Last week, Westerman stopped by the office Newsstand ahead of his sold out New York show. We talked about Ark and the process of creating his new album, set to drop early next year.


How did you get into music?

I loved singing when I was a kid—I sang in a choir and stuff. Then, when I was 16, I got a guitar and just started teaching myself. I have always enjoyed making new things, so it came out of that really. But it’s definitely been most seriously the last couple of years since I finished my degree in philosophy, and I have been doing music ever since.

Does your degree play a part in the creation of your lyrics?

Philosophy is an interesting subject because it doesn't necessarily lead into something, but it’s a study of ideas. It’s based on the fact that they are ideas in their own way. So, yes, I guess I think there’s a lot of questions lyricly in my music, and maybe that’s because I learned philosophy, but it’s also just how my mind works.

Your musical career started with you being a folk artist. What made you move into the realm of electronic pop music?

It was more as a development—it wasn't a conscious decision. Before, when I was just playing on my own, it always led into a certain kind of framing. But when I started to record music, I started to see how I could arrange it more and think about different textures. Som, it has been a really natural progression.  

But do you think your background informed your sound at all?

I guess so, but I don’t really know if I’m aware of a particular sound that I have. I just mix it up whenever I go to record new music and try to do what feels like the right thing at that point. And I always try be open minded about it.  

If you could, though, how would you describe your sound?

Melodic, maybe. I don't necessarily agree with this because you always seem to have a different impression of yourself than other people, but a lot of people seem to think that my music is kind of soft. Hopefully, they also think it’s good.

What do you want your listeners to take away from you music?

I try to be quite honest with my music with the principles and my lyrics. I try to write from a genuine place, so I hope that there’s some kind of empathy there. The music that I really like is the kind that strikes a human cord—where you feel like you understand what that person is feeling. I hope that’s what people can get from my songs.

Tell me about your new EP, Ark. What’s the story behind the album?

Well, I have been traveling a lot more this year, which obviously has been really good—it’s nice and kind of a new thing, but I haven’t had as much time to write as I am used to. So, I only had this little window to work and wrote all of the EP in just two days—there was no one in my house and I couldn't really sleep, so I had this intense creative window, and made it much faster than I normally would. But in terms of recording it and constructing it—I was always careful, but this time, I did a lot less edits and re-drafts. So, it was slightly looser. Basically, I had a bass player and a key player jamming the music for a day and just recording everything.

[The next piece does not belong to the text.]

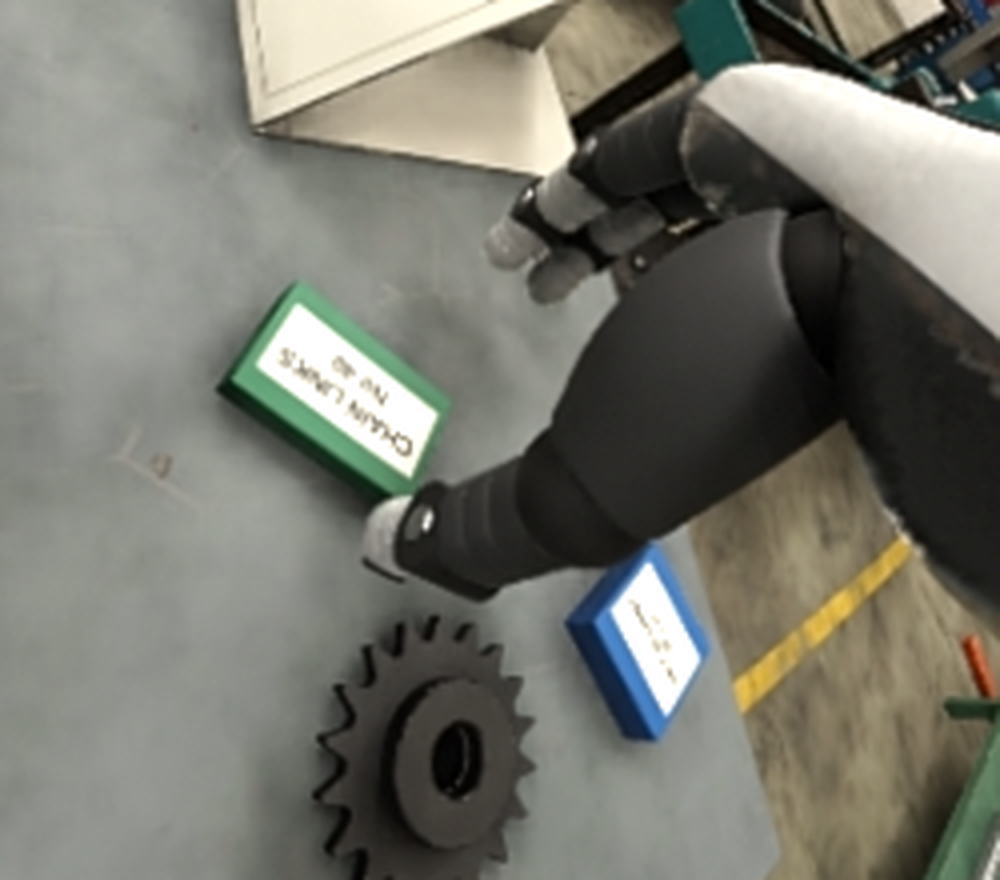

Then, my producer picked out what he liked best. All-in-all, it had a lighter feel to it than a lot of the other stuff I have done this year.

You have a lot going on right now—you just released this EP and now, you’re starting to get a lot more attention from the media. So, how do you deal with the expectations that are building up around your career?

I try not to think about it too much. I don’t think it’s healthy or helpful to pay too much attention to that kind of stuff—I’m just continuing doing what I’m doing. I mean, it’s nice that people are taking more of an interest [in my music], but it doesn't change anything in the way that I am approaching my work.

You have your first big shows in the US this week—how do you think the crowd will be here?

I really don’t know. I’ve actually only been to one gig in America, so I don’t really know what the live culture is like here—I imagine that it’ll be different, but I can’t imagine how. Hopefully, it will be positive and exciting.

Do you have a ritual you always have to do before you go on stage?

Me and my keys player, Joe, tend to run around in circles chasing each other—it’s good for getting rid of nervous energy. I also like vocal warm-ups and I always try to do some physical stuff before going on stage because I can get a itchy feeling. So, I try to get my body breathing and working.

If you had one wish from genie’s lamp, what would you wish for?

A Green Card.

You’re currently working on an album. What can we expect from it?

I haven't recorded it yet, but it’s definitely coming out next year. I think that there’s going to be more live elements on it—at least, more than the stuff that I have done in the last year. I’m not getting rid of the electronics, but I’m going to have some more players—like, really good instrumentalists—on the record, which will be really exciting for me. Other than that, hopefully it'll be a quite varied record—I don’t want to do an album that’s just pure straight up and down songs in the conventional sense. The EP that I’ve done has been a sort of a building block to what I hope the album will become.



'Ark' is out now.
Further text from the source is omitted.